US sanctions now are aimed primarily at crippling Iranian banks and corporations connected to the regime. But the policy also punishes small businesses owned by individual Iranians from their country’s small and struggling private sector. Often, like many of the Iranian businesses in Dubai, they have no political connections and are often at odds with their government.

In 2002 the EU opened negotiations for a Trade and Cooperation Agreement, which is the EU’s main means of establishing contractual relations with a third country. These negotiations have been on hold since August 2005, when Iran resumed its nuclear activities under its new President, Mahmoud Ahmadinejad.

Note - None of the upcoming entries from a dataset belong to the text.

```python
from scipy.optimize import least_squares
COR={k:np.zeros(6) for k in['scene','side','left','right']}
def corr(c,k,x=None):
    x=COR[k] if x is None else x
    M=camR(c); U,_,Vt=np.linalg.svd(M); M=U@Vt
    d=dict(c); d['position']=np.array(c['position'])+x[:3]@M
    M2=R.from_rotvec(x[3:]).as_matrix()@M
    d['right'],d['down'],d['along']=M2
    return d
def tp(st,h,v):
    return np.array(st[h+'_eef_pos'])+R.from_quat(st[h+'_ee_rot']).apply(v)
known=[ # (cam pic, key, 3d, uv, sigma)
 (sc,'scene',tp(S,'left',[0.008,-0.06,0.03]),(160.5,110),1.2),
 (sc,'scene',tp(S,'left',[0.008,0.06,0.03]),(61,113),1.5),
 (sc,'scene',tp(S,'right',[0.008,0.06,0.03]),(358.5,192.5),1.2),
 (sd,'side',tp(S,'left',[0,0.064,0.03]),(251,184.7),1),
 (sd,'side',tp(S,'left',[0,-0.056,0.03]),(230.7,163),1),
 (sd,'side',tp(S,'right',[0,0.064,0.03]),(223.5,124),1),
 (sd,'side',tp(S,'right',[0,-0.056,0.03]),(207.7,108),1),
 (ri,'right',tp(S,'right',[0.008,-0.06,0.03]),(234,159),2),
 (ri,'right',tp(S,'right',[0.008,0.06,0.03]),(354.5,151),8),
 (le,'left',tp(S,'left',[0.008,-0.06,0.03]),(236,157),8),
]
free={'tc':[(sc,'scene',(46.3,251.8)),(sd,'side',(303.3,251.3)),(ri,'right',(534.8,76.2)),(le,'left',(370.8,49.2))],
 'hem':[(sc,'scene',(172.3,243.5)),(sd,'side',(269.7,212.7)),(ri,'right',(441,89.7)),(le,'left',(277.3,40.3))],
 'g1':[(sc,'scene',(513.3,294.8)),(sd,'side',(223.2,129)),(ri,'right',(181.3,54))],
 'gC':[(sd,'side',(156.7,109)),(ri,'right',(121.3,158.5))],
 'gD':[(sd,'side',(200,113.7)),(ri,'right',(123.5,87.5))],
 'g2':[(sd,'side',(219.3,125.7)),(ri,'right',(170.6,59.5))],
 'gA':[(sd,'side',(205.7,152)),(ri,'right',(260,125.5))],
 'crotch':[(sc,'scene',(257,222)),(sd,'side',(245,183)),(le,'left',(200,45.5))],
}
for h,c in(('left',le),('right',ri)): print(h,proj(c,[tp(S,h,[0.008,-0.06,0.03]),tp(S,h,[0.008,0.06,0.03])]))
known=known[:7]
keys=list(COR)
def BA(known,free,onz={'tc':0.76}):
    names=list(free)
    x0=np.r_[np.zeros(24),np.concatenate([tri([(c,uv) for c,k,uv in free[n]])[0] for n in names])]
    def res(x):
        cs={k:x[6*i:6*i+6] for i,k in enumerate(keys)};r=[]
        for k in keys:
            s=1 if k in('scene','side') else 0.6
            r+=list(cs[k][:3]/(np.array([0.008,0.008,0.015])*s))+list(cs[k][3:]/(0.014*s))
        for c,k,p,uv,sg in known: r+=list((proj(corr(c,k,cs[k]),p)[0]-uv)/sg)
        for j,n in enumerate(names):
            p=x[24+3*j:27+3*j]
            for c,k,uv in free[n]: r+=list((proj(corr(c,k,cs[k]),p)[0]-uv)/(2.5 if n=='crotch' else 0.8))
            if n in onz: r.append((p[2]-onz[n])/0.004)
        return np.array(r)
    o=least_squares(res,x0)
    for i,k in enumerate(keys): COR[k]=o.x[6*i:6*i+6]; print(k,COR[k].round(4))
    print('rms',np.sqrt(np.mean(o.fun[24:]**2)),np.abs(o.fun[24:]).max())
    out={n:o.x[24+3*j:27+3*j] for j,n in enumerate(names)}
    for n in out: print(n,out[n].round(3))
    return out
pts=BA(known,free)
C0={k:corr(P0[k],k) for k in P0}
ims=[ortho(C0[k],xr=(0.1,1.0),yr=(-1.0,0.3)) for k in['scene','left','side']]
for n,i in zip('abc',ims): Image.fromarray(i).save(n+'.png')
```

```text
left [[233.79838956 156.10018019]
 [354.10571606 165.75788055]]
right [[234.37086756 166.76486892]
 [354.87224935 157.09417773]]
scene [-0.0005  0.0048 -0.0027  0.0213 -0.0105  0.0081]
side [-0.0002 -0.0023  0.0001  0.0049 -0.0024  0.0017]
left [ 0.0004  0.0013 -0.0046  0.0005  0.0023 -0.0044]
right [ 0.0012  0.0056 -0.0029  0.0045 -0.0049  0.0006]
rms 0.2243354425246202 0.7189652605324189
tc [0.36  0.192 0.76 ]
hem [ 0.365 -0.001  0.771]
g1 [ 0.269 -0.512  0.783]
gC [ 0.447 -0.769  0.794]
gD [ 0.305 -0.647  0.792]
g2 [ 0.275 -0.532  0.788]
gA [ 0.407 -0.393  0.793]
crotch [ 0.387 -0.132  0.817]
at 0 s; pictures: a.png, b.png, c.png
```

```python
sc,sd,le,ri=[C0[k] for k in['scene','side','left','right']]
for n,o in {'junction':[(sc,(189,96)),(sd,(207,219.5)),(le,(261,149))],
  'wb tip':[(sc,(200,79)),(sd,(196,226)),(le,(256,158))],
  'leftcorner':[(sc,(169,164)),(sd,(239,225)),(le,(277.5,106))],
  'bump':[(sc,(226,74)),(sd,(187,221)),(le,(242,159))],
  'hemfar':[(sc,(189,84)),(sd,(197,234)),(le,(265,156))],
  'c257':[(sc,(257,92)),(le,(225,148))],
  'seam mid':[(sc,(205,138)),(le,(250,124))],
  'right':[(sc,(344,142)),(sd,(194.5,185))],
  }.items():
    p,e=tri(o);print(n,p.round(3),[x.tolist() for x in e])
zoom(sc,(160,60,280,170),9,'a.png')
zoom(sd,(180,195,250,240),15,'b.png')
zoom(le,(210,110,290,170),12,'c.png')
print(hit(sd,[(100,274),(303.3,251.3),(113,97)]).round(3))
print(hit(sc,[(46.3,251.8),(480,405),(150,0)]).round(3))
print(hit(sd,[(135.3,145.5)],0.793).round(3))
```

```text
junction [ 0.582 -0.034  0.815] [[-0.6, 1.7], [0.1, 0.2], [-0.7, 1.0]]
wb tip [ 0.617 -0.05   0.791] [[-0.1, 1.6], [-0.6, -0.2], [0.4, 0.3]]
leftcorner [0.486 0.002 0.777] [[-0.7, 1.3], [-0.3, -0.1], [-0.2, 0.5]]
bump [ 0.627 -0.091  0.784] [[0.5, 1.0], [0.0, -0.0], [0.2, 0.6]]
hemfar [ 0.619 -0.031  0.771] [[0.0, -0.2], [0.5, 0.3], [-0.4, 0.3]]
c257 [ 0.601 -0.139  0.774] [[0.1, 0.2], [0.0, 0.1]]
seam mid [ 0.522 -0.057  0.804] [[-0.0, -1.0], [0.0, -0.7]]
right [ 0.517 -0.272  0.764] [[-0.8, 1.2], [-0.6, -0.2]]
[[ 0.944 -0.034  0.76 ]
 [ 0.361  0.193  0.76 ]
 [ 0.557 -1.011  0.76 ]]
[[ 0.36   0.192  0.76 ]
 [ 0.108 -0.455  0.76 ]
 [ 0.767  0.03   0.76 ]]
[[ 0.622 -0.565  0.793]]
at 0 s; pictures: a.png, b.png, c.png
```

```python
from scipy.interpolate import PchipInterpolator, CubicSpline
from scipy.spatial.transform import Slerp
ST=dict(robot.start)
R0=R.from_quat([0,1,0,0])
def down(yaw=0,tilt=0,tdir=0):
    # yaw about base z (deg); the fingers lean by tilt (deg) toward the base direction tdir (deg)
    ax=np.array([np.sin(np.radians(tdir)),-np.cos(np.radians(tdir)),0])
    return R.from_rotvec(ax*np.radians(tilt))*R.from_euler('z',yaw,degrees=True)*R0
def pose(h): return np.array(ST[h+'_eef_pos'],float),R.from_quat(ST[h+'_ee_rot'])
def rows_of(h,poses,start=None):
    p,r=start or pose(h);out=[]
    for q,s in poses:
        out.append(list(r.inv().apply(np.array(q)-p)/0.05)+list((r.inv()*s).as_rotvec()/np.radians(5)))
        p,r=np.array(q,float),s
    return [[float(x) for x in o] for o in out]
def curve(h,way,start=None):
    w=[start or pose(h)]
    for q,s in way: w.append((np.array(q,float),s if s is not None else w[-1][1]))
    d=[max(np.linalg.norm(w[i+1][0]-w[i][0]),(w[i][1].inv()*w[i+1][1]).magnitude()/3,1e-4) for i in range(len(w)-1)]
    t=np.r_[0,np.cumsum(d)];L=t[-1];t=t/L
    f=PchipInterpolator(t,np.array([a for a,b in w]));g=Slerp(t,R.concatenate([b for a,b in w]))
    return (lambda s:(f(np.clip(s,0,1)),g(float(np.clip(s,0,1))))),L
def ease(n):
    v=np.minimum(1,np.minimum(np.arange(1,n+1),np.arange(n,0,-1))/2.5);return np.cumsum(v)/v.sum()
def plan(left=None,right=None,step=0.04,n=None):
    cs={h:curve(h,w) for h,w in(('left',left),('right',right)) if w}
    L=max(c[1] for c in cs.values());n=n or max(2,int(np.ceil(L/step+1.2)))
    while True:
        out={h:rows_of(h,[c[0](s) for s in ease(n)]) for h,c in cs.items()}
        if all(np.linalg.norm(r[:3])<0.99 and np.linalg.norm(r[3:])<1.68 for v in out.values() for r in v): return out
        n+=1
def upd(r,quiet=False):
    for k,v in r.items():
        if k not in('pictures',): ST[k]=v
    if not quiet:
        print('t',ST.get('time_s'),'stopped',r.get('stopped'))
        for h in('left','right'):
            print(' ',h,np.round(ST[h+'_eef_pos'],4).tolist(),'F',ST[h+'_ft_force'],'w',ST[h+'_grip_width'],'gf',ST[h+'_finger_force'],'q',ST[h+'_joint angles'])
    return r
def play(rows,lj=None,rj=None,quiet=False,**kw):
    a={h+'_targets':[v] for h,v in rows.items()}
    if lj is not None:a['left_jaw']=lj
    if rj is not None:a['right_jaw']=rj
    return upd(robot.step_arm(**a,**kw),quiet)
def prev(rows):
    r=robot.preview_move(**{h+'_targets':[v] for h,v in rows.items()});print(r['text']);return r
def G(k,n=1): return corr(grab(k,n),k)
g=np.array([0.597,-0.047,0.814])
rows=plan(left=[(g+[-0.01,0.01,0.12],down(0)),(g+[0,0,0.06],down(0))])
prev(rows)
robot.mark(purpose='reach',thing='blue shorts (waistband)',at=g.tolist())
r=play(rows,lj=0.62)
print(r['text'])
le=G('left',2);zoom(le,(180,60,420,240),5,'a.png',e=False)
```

This move prompted the US to begin pushing for fresh international sanctions against Iran, and resulted in three UN Security Council resolutions. The sanctions concentrated initially on banking restrictions and then were extended to the sale of equipment and technology related to nuclear activities, and to weapons and related material. Cyprus found itself in the international spotlight recently, when the merchant ship “Monchegorsk” was suspected of carrying weapons-related material from Iran prohibited under the UN resolutions.

The EU is Iran’s largest trading partner, accounting for around a third of its exports and around two-fifths of its imports. EU exports to Iran in 2007 reached €10 billion, mainly machinery and transport equipment (around half the total), manufactured goods and chemicals. Iran’s exports to the EU reached €13.8 billion in 2007, mainly oil and gas and energy-related products (around 90 per cent, the sixth-biggest supply of energy products to the EU), carpets, pistachios and caviar.

Although the trade relationship has significant growth potential, the ongoing question of Iran’s nuclear programme has had a serious negative impact on its development. EU exports to Iran declined by an average of about 10 per cent in 2006 and 2007 following the imposition of the UN sanctions.

The lack of formal bilateral trade relations and the fact that Iran is not a member of the World Trade Organisation has not greatly affected EU-Iran trade, since most of Iran’s exports are oil products, for which there is no import duty.

The EU, like the US, has both political and economic reasons to develop closer ties with Iran. One pressing reason is that the drop in EU trade with Iran since 2005 has been offset, almost euro for euro, by rising Chinese sales to Iran, undermining the sanctions. On the strategic level, Iran has the second largest gas reserves in the world (16 per cent of total world reserves), the third largest oil reserves (10 per cent) and holds a vital geostrategic position, with its own strong interests in adjacent areas like Central Asia.

Apart from the nuclear issue, there are three other main areas which in the past the EU has highlighted as potential hindrances to developing co-operation with Iran. Firstly, Iran’s support for Palestinian groups such as Hamas and Islamic Jihad, and Hezbollah in Lebanon. Secondly, the EU would want Iran to pursue a policy of economic liberalisation as a pre-condition for significant foreign investment. Finally, Iran’s record on human still gives cause for concern.